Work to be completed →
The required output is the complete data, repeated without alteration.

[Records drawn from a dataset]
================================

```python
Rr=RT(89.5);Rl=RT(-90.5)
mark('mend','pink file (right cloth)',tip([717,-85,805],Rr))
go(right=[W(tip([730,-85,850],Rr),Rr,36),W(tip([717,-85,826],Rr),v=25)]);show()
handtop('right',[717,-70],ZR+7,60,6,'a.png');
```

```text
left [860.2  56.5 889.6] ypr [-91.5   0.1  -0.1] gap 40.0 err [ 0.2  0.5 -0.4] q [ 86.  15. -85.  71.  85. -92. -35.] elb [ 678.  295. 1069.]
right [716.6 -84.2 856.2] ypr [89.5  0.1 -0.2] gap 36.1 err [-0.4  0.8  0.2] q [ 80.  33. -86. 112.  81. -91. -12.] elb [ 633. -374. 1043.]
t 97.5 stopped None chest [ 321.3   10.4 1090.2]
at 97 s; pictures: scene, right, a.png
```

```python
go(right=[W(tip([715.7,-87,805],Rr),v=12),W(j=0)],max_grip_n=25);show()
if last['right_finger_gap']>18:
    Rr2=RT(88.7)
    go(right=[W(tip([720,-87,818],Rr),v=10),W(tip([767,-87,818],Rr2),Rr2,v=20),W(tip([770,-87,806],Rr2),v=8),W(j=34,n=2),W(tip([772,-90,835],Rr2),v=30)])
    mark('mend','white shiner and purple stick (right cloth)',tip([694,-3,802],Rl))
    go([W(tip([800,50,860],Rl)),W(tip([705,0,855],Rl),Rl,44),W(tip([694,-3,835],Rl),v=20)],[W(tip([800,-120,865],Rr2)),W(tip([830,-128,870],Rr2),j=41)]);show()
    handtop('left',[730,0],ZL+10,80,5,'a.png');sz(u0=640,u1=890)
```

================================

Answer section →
```python
Rr=RT(89.5);Rl=RT(-90.5)
mark('mend','pink file (right cloth)',tip([717,-85,805],Rr))
go(right=[W(tip([730,-85,850],Rr),Rr,36),W(tip([717,-85,826],Rr),v=25)]);show()
handtop('right',[717,-70],ZR+7,60,6,'a.png');
```

```text
left [860.2  56.5 889.6] ypr [-91.5   0.1  -0.1] gap 40.0 err [ 0.2  0.5 -0.4] q [ 86.  15. -85.  71.  85. -92. -35.] elb [ 678.  295. 1069.]
right [716.6 -84.2 856.2] ypr [89.5  0.1 -0.2] gap 36.1 err [-0.4  0.8  0.2] q [ 80.  33. -86. 112.  81. -91. -12.] elb [ 633. -374. 1043.]
t 97.5 stopped None chest [ 321.3   10.4 1090.2]
at 97 s; pictures: scene, right, a.png
```

```python
go(right=[W(tip([715.7,-87,805],Rr),v=12),W(j=0)],max_grip_n=25);show()
if last['right_finger_gap']>18:
    Rr2=RT(88.7)
    go(right=[W(tip([720,-87,818],Rr),v=10),W(tip([767,-87,818],Rr2),Rr2,v=20),W(tip([770,-87,806],Rr2),v=8),W(j=34,n=2),W(tip([772,-90,835],Rr2),v=30)])
    mark('mend','white shiner and purple stick (right cloth)',tip([694,-3,802],Rl))
    go([W(tip([800,50,860],Rl)),W(tip([705,0,855],Rl),Rl,44),W(tip([694,-3,835],Rl),v=20)],[W(tip([800,-120,865],Rr2)),W(tip([830,-128,870],Rr2),j=41)]);show()
    handtop('left',[730,0],ZL+10,80,5,'a.png');sz(u0=640,u1=890)
```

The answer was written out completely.